Nevertheless, something is off, and perhaps it always will be, unless I manage to find out what on earth (or, to be more precise, on this temporal plane) is actually going on.
I have my theories. Perhaps there is an inter-galactic war going on where I come from, and I am Moses, having floated into this universe in an escape-pod. Perhaps I was smuggled in and hidden, or else pursued across the Void. Perhaps I just wandered in and got lost somehow, attracted by flashing neon, or else the shiny golden cupolas of Orthodox churches. And now I’m bloody stuck.
“What are the logistics of traveling between paralell universes?” You got me. Sometimes I feel as though I was dropped in straight into my mother’s womb, left to gestate and brave the new world all on my own. I may not have even been transferred corporeally, only in spirit. Or I may have taken over my body at a later date – as a toddler, perhaps, when I first began to experience disassociation from my surroundings, reveling in their unexpected strangeness. Travel between parallel universes is, most likely, not linear. The concept is well-represented in the realm of the postmodern novel – without the chorus of academic oohs and aaahs in the background.
Above all else, the fabric of space, time, and the Void that lies both outside and inside space and time – it seems that they could all very well be made of swiss cheese. And while you may never know if and when you’ll go crashing through a hole in the continuum again (or whether the continuum even exists, considering the ever-pervasive notion of chaos), it is comforting to know that hey, at least you’re not completely nuts.
Right?…
…Right?
Tell me of the waters of your homeworld Natalia.
There are great oceans of water on Caladan.
(I think)
This was beautiful.
So which is worse: being stuck in a parallel universe or being in the right universe but stuck on the wrong side of the planet? My vote is for the latter, but I may be a bit biased, only because I haven’t experienced the former…
I think the latter is better, no matter how expensive travel is, and no matter how little leg room you get.
Being stuck in a parallel universe is all but hopeless, if exotic.
Oh, thanks Rachel!
It is within the holes of this swiss cheese of our existence that we can go searching for truths.
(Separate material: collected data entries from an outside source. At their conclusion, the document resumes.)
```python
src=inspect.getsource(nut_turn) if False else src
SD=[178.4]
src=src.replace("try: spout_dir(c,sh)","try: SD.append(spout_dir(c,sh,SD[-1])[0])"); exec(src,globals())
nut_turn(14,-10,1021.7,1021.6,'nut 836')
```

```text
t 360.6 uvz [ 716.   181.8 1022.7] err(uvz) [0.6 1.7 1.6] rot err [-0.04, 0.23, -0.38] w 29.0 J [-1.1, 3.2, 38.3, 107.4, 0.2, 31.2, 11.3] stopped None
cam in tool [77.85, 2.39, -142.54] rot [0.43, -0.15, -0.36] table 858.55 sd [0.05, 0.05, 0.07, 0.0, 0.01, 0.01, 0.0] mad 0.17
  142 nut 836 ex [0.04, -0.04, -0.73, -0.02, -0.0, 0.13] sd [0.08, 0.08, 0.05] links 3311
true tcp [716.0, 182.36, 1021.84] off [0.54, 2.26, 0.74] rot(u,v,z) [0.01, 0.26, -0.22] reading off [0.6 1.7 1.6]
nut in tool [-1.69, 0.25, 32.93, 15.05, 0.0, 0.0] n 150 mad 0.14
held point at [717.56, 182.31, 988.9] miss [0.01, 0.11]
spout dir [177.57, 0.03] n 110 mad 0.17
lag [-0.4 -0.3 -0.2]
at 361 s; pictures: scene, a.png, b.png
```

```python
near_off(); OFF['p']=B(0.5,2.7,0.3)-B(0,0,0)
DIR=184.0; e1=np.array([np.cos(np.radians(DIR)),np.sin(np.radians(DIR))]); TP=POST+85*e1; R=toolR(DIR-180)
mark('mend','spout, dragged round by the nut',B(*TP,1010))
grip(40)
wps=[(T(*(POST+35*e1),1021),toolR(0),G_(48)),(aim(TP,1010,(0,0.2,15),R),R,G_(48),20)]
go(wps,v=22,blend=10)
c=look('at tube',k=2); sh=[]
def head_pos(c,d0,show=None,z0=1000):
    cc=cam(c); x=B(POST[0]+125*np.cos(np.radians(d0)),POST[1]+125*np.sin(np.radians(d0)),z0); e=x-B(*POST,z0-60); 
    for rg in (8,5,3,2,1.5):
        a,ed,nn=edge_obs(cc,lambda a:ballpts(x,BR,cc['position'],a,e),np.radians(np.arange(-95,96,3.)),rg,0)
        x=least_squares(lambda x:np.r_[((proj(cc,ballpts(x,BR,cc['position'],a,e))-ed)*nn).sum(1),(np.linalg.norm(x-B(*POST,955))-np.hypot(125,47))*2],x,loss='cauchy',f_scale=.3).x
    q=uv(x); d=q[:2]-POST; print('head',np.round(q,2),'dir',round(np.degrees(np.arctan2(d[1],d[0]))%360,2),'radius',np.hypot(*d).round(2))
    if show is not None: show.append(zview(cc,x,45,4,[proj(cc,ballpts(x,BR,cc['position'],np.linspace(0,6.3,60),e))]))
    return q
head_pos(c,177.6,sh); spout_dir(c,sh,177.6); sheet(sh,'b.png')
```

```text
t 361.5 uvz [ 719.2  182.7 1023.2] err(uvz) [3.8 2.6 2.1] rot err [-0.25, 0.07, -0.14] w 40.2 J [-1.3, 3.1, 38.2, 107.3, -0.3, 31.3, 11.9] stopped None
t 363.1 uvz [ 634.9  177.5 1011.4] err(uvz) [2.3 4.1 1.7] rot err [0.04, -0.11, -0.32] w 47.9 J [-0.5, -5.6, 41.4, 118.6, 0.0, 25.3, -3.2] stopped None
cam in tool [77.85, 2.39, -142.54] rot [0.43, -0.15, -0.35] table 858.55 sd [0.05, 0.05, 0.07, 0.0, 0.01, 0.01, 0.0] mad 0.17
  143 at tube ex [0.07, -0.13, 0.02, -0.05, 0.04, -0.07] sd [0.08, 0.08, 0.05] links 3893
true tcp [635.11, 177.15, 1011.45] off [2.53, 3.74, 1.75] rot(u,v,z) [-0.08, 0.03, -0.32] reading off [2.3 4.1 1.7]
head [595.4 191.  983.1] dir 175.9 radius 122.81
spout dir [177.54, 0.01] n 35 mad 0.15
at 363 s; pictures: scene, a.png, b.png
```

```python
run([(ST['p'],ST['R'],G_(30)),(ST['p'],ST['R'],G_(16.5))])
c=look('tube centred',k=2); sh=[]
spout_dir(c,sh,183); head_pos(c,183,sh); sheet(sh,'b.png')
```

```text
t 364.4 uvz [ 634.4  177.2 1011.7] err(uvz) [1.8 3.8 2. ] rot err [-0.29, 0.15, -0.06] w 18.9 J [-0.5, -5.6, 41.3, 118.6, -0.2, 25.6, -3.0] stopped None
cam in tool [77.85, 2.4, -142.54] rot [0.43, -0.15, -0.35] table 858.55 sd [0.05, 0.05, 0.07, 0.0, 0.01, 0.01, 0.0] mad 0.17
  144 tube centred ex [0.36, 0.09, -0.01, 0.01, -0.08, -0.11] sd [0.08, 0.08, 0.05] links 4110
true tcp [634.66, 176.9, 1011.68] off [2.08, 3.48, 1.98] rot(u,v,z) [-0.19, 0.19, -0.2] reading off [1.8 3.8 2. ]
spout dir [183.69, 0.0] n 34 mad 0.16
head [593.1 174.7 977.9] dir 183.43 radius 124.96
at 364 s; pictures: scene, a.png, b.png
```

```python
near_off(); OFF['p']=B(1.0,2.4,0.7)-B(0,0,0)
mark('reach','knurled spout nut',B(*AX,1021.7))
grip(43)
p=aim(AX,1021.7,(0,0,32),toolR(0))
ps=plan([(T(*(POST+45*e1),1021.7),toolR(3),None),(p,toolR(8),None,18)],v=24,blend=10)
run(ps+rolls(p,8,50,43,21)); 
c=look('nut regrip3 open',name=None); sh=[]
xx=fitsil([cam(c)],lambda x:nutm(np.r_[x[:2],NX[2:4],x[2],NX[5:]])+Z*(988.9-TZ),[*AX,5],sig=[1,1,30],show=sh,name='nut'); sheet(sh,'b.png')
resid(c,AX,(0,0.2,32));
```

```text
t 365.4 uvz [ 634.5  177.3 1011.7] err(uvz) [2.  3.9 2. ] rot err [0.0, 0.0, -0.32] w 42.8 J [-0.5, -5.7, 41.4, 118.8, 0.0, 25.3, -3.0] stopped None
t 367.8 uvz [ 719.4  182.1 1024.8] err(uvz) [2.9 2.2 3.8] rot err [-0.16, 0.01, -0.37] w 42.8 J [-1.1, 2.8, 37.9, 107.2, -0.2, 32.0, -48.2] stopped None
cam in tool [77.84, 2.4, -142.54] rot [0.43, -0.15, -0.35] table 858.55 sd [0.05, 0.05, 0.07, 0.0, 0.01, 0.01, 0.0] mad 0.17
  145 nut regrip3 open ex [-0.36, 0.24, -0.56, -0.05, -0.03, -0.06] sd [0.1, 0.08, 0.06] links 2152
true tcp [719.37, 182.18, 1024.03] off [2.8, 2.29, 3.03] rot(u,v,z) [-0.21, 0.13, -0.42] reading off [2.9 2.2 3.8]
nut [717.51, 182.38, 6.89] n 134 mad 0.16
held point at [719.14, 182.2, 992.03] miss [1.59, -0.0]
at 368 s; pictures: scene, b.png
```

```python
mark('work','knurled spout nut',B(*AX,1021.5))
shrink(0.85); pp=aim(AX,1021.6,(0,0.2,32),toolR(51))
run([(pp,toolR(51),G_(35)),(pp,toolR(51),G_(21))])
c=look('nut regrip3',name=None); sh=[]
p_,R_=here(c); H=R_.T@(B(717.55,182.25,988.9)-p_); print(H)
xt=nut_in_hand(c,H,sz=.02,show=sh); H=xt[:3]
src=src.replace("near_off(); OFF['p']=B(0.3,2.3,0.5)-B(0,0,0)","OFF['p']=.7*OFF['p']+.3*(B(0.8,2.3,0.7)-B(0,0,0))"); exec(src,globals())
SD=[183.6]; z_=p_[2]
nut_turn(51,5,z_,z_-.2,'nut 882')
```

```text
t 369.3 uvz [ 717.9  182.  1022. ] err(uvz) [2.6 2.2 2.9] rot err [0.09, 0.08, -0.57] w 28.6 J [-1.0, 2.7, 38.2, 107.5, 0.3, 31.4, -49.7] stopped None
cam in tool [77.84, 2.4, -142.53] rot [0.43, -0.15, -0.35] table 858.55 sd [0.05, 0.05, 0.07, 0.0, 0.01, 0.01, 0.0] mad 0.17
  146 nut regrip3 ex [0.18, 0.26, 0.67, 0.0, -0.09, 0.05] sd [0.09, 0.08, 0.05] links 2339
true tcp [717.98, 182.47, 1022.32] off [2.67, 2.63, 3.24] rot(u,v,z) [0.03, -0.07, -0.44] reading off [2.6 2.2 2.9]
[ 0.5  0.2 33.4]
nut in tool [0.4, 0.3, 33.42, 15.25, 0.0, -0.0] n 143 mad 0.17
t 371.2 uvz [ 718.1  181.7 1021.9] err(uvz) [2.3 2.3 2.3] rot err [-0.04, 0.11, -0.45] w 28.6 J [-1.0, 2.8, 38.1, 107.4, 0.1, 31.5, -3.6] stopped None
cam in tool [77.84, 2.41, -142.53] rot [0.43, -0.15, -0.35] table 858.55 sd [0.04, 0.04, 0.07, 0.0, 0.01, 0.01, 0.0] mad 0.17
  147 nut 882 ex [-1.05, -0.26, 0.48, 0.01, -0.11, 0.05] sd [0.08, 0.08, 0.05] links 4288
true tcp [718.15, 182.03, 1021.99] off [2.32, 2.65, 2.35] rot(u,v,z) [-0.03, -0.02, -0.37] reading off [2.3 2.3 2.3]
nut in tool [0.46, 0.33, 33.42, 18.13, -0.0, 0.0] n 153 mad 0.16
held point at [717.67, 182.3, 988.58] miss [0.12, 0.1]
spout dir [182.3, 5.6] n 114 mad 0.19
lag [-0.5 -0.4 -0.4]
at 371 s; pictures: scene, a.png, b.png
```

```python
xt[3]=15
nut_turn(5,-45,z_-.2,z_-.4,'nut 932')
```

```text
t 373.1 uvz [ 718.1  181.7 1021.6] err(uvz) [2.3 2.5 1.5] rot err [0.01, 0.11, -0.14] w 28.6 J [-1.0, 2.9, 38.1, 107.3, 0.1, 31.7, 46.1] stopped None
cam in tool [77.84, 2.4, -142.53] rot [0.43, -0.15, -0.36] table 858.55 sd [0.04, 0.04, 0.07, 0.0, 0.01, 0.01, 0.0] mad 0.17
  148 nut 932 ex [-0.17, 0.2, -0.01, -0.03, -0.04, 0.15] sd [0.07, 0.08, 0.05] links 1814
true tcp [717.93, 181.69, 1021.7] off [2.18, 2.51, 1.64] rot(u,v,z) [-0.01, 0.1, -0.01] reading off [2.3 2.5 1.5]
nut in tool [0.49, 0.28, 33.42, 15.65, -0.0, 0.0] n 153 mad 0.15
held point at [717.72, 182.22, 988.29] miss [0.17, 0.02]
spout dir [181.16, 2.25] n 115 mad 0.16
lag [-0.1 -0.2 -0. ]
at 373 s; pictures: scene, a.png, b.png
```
Disassociation is the only way…
And that’s what makes me kinda sad…
Perhaps I just wandered in and got lost somehow, attracted by flashing neon, or else the shiny golden cupolas of Orthodox churches.
Made me think of the lyric from a song (sung by Vysotsky but may be some kind of folk song):
“Kupola v Rossii kroiut chistym zo-lo-tom [drawn out by the Bard]/
Chtoby chashche nas Bog zamechal.”
Here we go. I knew I was misremembering something about that song. Second line should be “Чтобы чаще Господь замечал.”
Anyway, that’s the deal with the blingy cupolas.
He’s one of my favourites.
I’m Nobody! Who are you?
by Emily Dickenson
I’m nobody! Who are you?
Are you nobody, too?
Then there’s a pair of us–don’t tell!
They’d banish us, you know.
How dreary to be somebody!
How public, like a frog
To tell your name the livelong day
To an admiring bog!
One of my favourite poems (you can tell – 🙂 ).
OMG, althoughs its very very obvious now I actually did not notice it when I posted it!